Redwood City Veterans Memorial Senior Center

2021 All-Electric Leader Award – Project in Design

Location: Redwood City
Building type: Senior/community center, new construction
Status: In design
Size: 43,768 square feet
Expected completion: 2023
Energy use intensity: 26
Electric/total energy use: 100%
Owner: City of Redwood City

Contact: Susan Vutz
svutz@elsarch.com
510-549-2929 x423

Case study

Overview

In Redwood City, the new LEED-Platinum, ZNE-targeted Veterans Memorial Senior Center replaces aging facilities at Red Morton Park. In addition to an all-electric commercial kitchen, the complex provides meeting spaces, a 270-seat theater and a gym, office spaces for local non-profits, and an elevated outdoor deck with community gardens and an exercise track.
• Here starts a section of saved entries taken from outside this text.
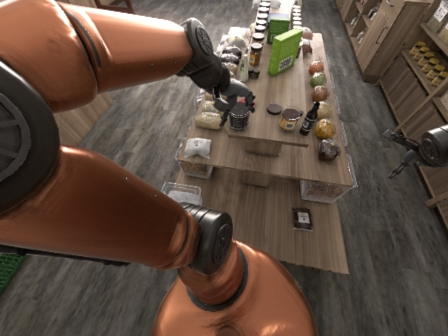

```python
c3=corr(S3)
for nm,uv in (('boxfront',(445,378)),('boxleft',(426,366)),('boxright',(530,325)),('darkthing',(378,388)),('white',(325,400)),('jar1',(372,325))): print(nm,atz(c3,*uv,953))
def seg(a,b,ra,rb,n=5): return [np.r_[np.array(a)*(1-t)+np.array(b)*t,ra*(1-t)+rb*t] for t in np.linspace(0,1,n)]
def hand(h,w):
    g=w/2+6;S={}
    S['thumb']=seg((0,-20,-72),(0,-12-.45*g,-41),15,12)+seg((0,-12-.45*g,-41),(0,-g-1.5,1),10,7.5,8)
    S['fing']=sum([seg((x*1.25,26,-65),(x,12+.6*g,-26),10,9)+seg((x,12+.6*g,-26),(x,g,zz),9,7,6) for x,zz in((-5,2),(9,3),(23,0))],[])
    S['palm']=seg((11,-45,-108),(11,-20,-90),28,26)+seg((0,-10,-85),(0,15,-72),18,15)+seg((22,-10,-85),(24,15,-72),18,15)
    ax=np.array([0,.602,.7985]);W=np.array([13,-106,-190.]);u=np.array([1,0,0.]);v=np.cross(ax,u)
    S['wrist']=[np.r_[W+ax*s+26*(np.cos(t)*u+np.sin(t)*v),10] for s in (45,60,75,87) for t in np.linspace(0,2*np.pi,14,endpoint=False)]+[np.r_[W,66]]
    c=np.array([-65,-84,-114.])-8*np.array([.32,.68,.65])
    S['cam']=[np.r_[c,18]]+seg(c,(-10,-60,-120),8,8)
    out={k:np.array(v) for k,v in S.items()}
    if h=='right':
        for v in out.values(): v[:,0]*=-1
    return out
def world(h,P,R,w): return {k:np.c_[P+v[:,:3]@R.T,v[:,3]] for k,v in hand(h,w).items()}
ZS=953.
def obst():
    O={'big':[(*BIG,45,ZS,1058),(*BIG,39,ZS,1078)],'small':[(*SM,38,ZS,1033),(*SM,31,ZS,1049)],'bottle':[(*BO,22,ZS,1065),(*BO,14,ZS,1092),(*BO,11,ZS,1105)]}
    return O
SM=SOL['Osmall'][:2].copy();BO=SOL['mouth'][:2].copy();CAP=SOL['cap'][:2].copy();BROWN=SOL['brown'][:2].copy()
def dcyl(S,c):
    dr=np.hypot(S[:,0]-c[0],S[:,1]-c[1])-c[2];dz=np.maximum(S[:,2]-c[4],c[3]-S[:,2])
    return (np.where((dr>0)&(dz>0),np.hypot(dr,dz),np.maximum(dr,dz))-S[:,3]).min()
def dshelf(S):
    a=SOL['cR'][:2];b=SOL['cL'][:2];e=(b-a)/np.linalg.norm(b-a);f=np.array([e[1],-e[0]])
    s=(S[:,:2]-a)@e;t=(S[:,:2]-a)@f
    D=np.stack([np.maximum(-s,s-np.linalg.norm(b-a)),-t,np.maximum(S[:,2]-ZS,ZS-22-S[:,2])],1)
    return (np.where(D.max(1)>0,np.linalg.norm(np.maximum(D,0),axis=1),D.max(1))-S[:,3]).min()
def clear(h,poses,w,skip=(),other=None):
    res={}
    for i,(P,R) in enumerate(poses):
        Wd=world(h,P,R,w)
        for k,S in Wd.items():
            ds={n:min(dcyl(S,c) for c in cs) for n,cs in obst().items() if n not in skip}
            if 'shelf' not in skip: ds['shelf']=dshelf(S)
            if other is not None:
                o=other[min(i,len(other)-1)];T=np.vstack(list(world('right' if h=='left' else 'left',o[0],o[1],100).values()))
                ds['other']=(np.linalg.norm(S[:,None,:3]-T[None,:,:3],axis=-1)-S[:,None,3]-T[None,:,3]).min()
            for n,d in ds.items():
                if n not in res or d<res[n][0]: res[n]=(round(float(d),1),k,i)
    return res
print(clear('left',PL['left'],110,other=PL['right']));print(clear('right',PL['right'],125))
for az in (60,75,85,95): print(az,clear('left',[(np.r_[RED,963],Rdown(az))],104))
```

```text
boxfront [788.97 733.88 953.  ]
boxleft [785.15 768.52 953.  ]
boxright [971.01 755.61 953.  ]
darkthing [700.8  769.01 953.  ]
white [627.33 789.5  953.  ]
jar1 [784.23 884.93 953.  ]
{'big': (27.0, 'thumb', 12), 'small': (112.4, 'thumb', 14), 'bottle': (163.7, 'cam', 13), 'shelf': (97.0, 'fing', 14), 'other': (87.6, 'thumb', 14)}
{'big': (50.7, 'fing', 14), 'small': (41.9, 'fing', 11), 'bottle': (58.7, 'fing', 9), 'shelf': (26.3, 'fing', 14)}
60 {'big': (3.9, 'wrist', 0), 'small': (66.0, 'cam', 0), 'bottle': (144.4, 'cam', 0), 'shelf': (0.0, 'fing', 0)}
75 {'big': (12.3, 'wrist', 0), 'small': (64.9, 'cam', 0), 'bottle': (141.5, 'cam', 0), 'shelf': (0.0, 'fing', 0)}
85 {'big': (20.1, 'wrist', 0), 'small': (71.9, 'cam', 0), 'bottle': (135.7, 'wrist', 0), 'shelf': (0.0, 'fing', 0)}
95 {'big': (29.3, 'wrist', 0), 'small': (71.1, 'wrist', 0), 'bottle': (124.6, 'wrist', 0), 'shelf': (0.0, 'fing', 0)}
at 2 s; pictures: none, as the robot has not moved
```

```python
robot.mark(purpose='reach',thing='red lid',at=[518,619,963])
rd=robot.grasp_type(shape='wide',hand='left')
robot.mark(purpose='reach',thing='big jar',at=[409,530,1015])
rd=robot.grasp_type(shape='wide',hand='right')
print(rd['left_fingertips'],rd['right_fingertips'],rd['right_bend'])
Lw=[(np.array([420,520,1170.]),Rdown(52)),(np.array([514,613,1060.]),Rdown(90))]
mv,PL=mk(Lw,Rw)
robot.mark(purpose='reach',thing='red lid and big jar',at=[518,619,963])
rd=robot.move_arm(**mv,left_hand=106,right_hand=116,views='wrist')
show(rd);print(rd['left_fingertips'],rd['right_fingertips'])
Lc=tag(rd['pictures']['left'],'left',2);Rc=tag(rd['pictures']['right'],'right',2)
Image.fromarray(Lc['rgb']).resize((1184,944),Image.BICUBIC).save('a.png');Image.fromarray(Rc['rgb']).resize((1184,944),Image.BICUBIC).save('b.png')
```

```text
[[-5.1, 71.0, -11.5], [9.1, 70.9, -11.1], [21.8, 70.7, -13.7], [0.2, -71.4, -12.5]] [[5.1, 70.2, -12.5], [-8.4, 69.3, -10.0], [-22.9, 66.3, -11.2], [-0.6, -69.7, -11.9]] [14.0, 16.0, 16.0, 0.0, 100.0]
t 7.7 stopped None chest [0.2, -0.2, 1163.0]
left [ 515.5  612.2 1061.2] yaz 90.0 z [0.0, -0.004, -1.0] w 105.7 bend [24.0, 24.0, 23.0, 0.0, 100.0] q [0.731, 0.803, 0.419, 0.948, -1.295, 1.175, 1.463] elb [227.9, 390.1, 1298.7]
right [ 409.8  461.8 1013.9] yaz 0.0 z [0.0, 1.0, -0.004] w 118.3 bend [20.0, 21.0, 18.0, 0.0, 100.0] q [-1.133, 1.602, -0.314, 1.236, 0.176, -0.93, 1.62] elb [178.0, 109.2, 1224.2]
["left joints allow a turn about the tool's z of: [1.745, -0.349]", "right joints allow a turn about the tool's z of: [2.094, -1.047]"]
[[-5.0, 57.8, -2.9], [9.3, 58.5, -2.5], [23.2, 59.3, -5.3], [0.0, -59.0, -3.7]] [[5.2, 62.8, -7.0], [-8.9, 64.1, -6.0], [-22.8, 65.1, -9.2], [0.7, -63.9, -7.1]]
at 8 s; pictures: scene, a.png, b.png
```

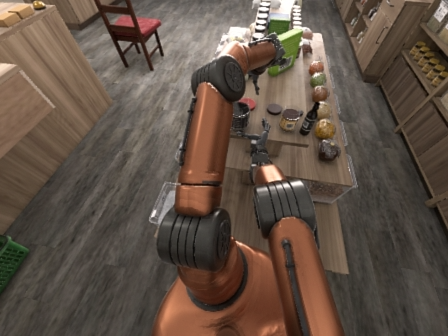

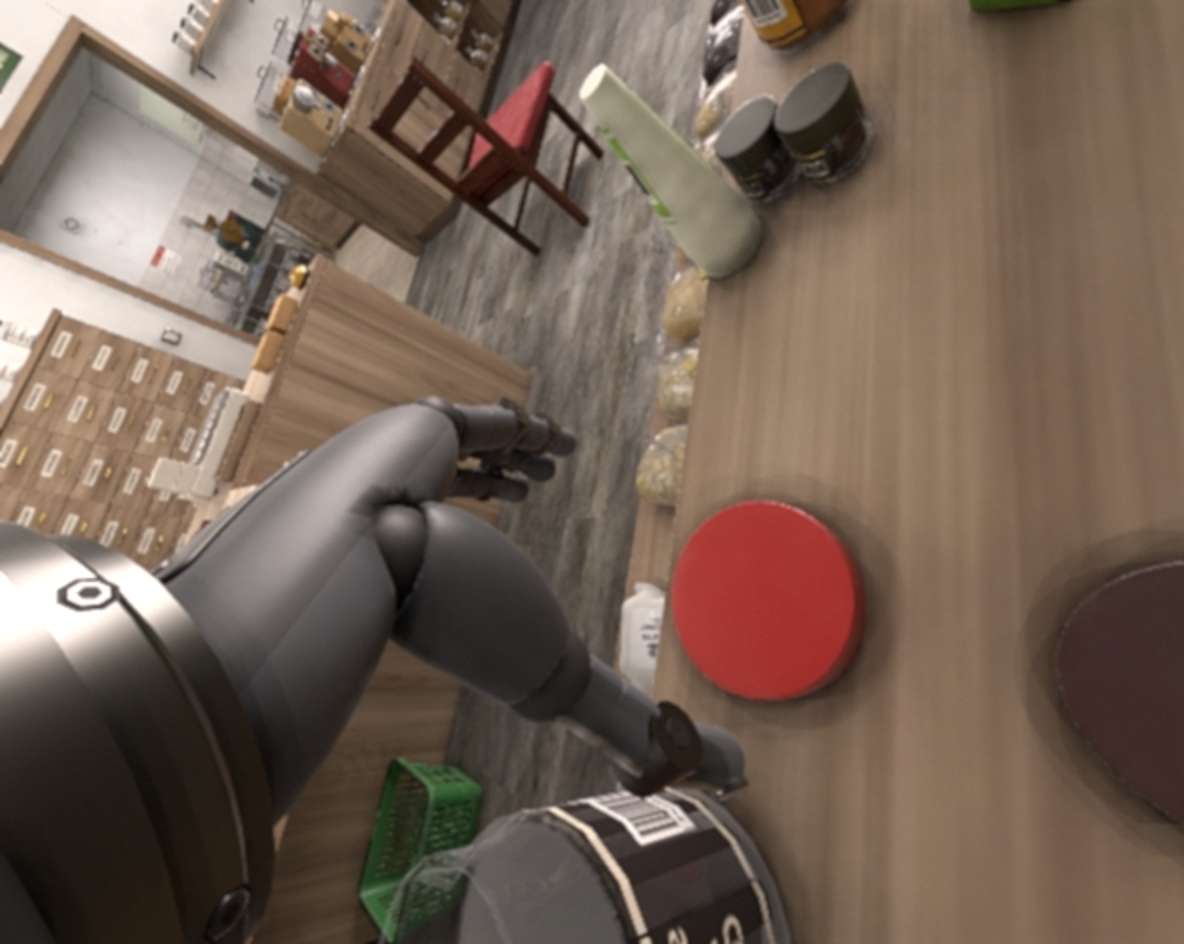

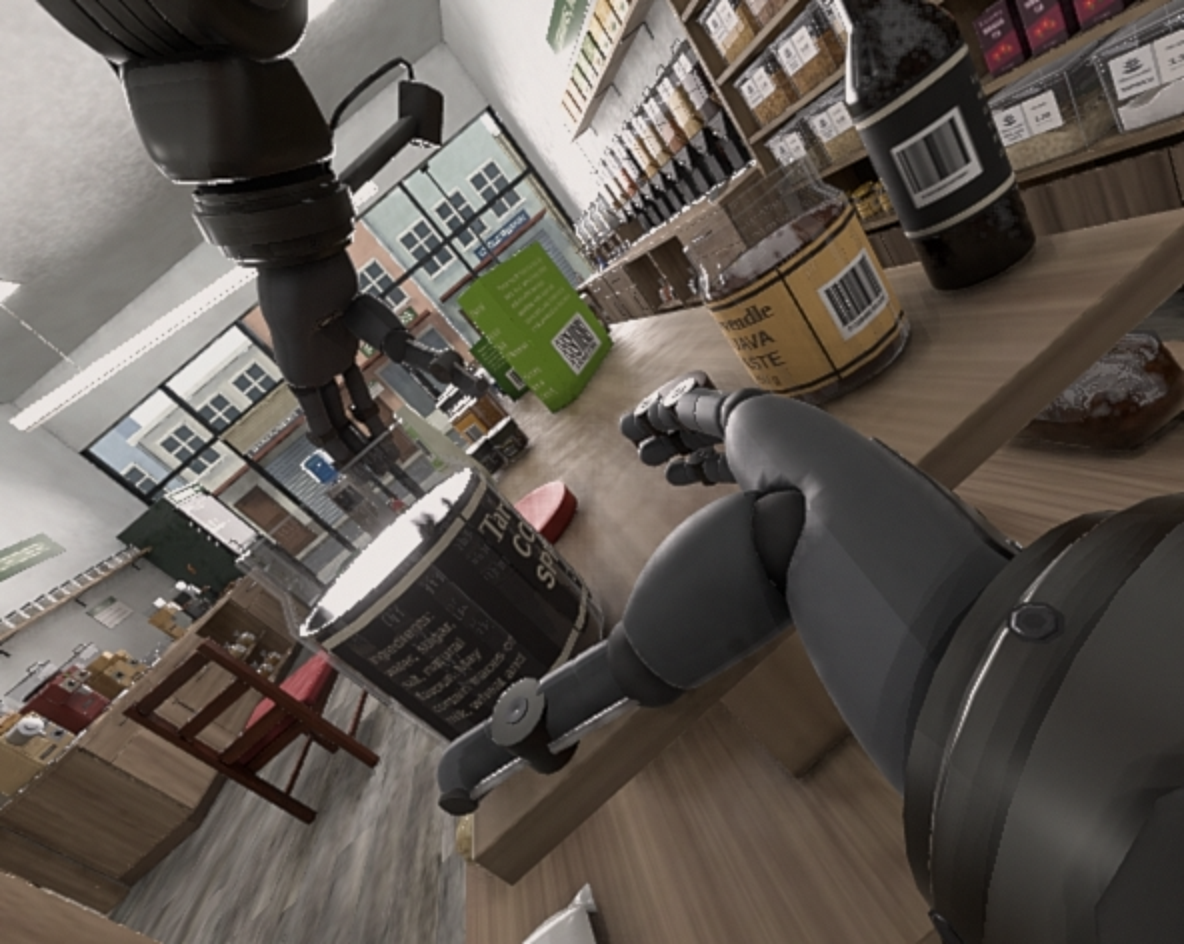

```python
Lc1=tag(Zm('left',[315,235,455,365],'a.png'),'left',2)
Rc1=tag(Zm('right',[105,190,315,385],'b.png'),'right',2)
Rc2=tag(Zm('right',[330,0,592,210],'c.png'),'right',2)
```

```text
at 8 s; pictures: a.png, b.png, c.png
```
One of the City’s primary goals was for the building to be used, when necessary, as an emergency shelter to house and feed up to 125 people during major power outages lasting multiple days. A microgrid stores emergency and non-emergency power for use throughout the building.

A second important program element was the commercial kitchen. The Redwood City Parks Department, which offers meals to seniors on a regular basis, needed this site to facilitate up to 400 meals per day. Instead of relying on typical methane gas commercial cooking equipment, the design incorporates electric induction cooking in the new facility.

The photovoltaic system uses solid panels for most of the building and transparent panels at trellis locations. Sizing of the photovoltaic system benefited from efficient passive and mechanical designs, reducing the scale of solar panels required. In addition to its use as an emergency power supply, the microgrid is also used for more routine energy storage, effectively powering the building on solar energy during peak demand hours and in the evenings when the sun is not shining.

The building orientation takes advantage of natural breezes. While large windows provide abundant natural light, sunshade elements minimize heat gain during critical peak times. In critical locations, interior shades act as a “second skin,” trapping heat near the glass where it can be ventilated through automatically operated windows and through louvers that operate according to outdoor conditions and interior temperatures. 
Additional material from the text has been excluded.